Utilizando perguntas parlamentares, os responsáveis do CFI também
Os seus esforços são acompanhados pela LFI, cuja “agenda política para o Médio Oriente” para o próximo governo trabalhista apela ao partido para “recuar” contra o “regime cada vez mais duro e repressivo no Irão”. Apela à proibição “do IRGC como organização terrorista com efeitos imediatos”.
“Todos os sinais indicam que estamos a caminhar para uma grande escalada, tanto dentro do Irão como no estrangeiro”, acrescenta o relatório.

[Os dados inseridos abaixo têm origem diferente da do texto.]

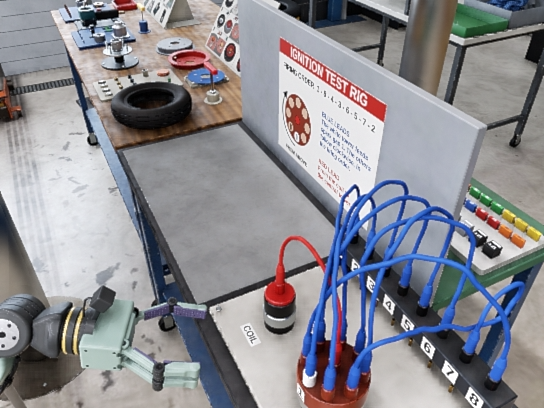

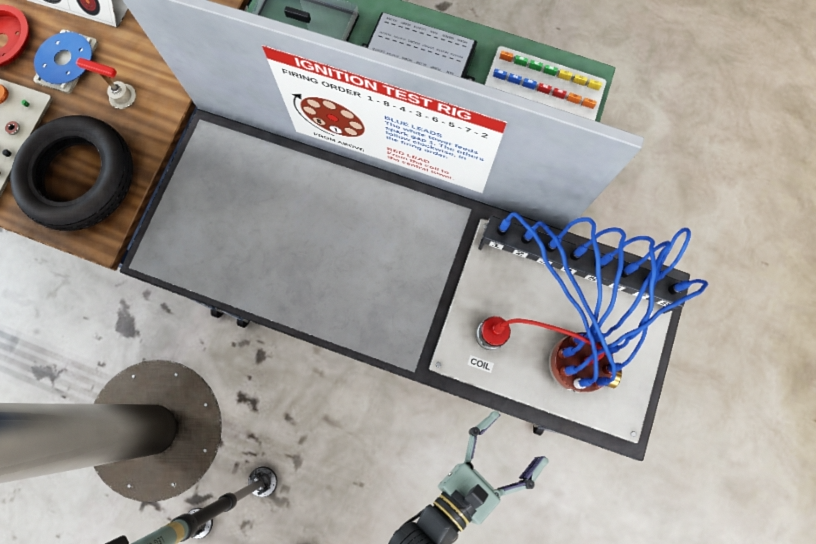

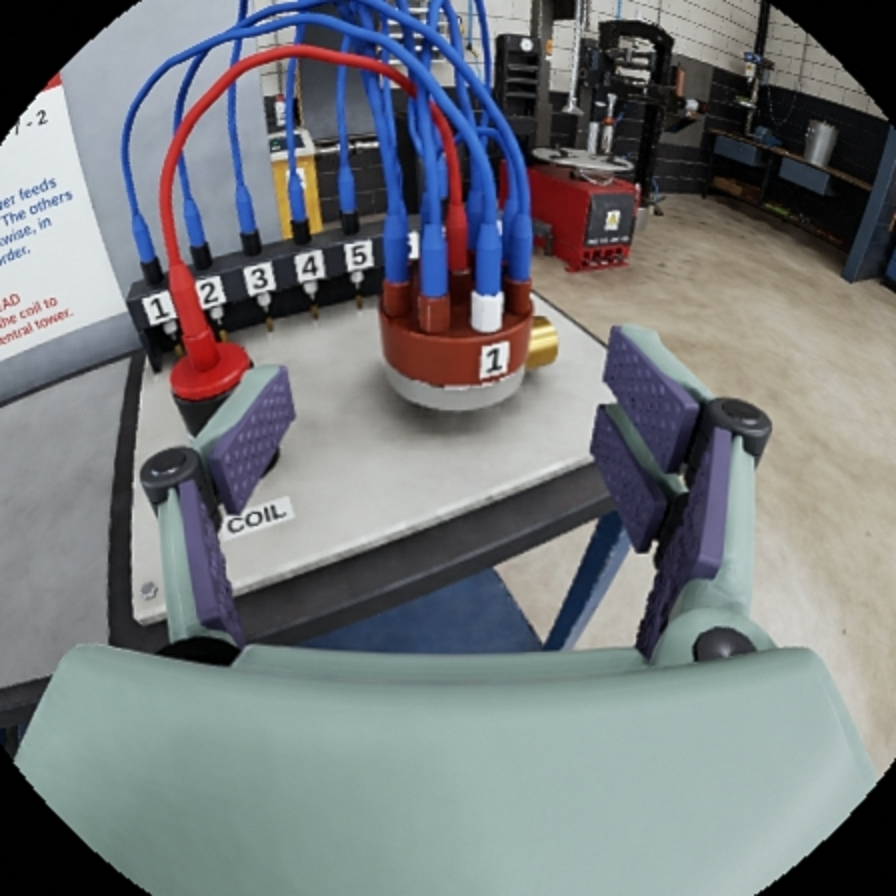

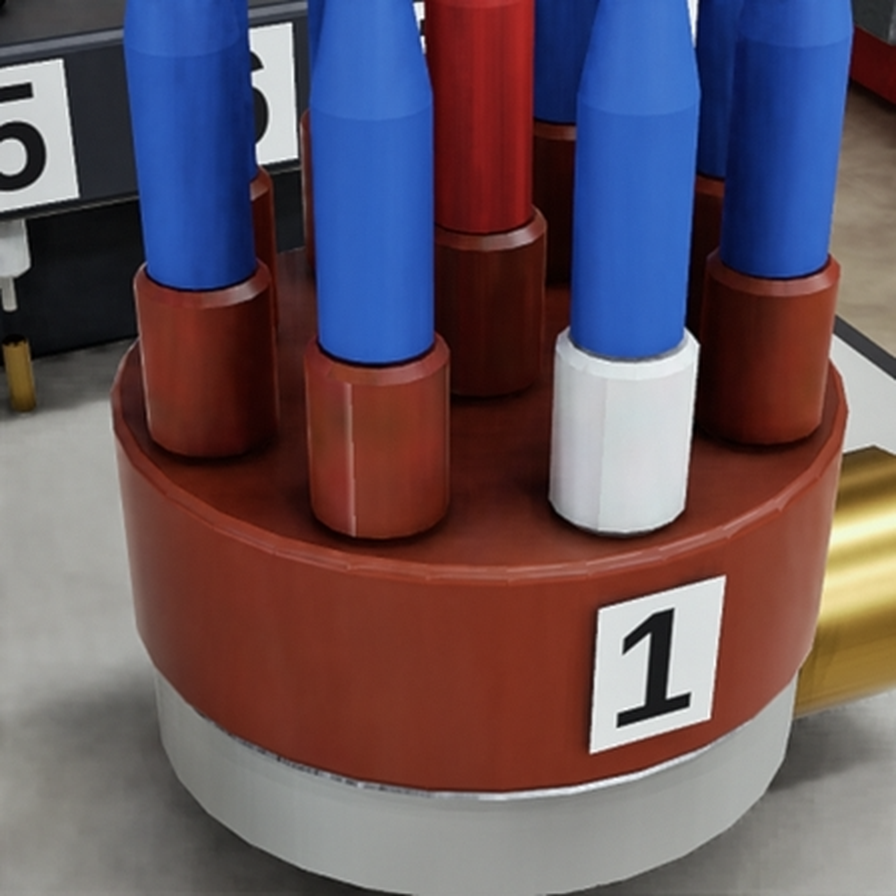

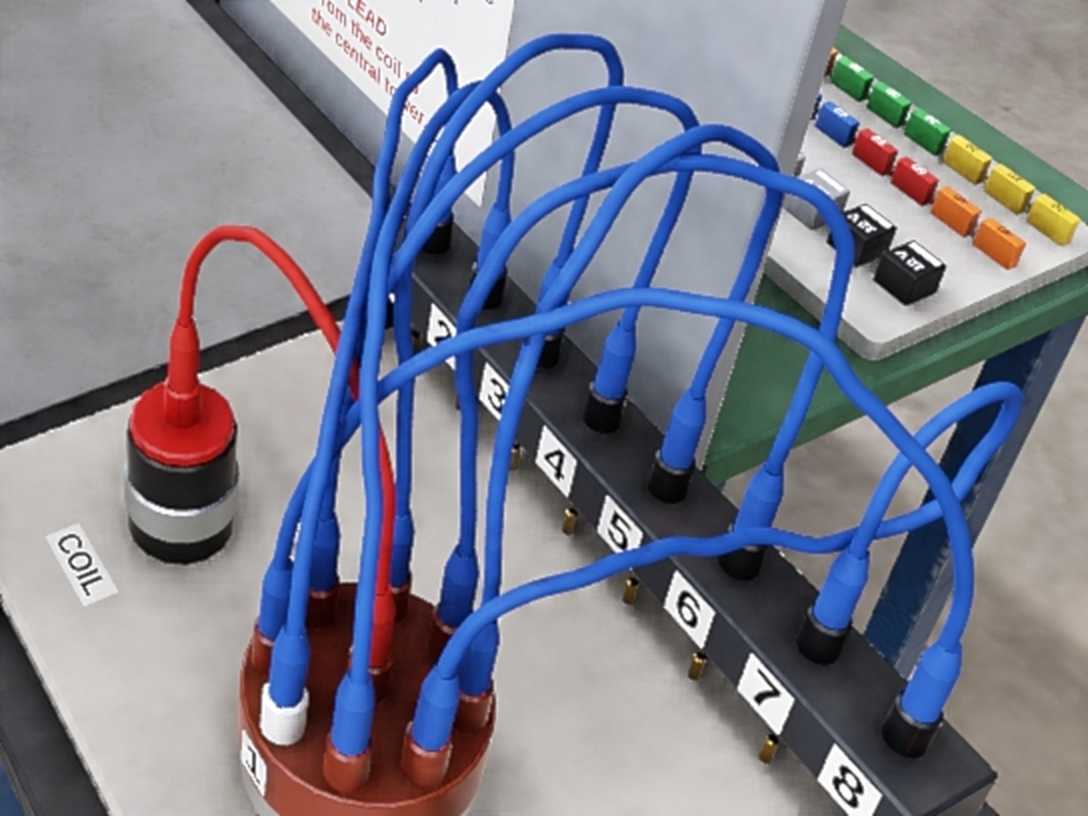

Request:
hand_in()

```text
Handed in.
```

Os trabalhistas sob o comando de Keir Starmer têm sido mais receptivos do que os conservadores à adopção de medidas mais duras contra o Irão.
No ano passado, os ministros-sombra David Lammy e Yvette Cooper anunciaram que “o IRGC está a comportar-se como uma organização terrorista e deve agora ser proscrito como tal”.
'Vá atrás da organização-mãe'
O Grupo Parlamentar de Todos os Partidos Grã-Bretanha-Israel também tem sido vocal no esforço para isolar o Irão.
Em Abril de 2023, o grupo enviou uma carta a Rishi Sunak, assinada por 125 parlamentares de vários partidos, instando o primeiro-ministro a proscrever o IRGC.
“Afinal, o IRGC é o principal financiador, fornecedor e treinador” do Hamas e do Hezbollah, escreveu o grupo. “Cabe ao Governo ir atrás da organização-mãe”.
Os principais financiadores do APPG incluíram o Ministério dos Negócios Estrangeiros israelita, bem como a Cedars Oak Ltd, uma empresa propriedade dos lobistas pró-Israel Jonathan Mendelsohn e Stuart Polak.
Polak foi diretor de finanças entre 1989 e 2015, após o que se tornou presidente honorário da organização. Durante a década de 1990, Polak encorajou o governo do Reino Unido a proscrever a Organização para a Libertação da Palestina (OLP) como organização terrorista.
Como o Declassified relatou recentemente , “então, como agora, um objectivo fundamental para o lobby de Israel [é] fazer com que os governos ocidentais rotulem os seus críticos (da OLP à agência de ajuda UNRWA) como grupos terroristas, a fim de os deslegitimar”.
Imagem: Apoiantes do xá deposto protestam em Londres pela mudança do regime iraniano. (Foto: Artūras Kokorevas/Pexels)
* John McEvoy é um jornalista independente que escreveu para International History Review, The Canary, Tribune Magazine, Jacobin e Brasil Wire.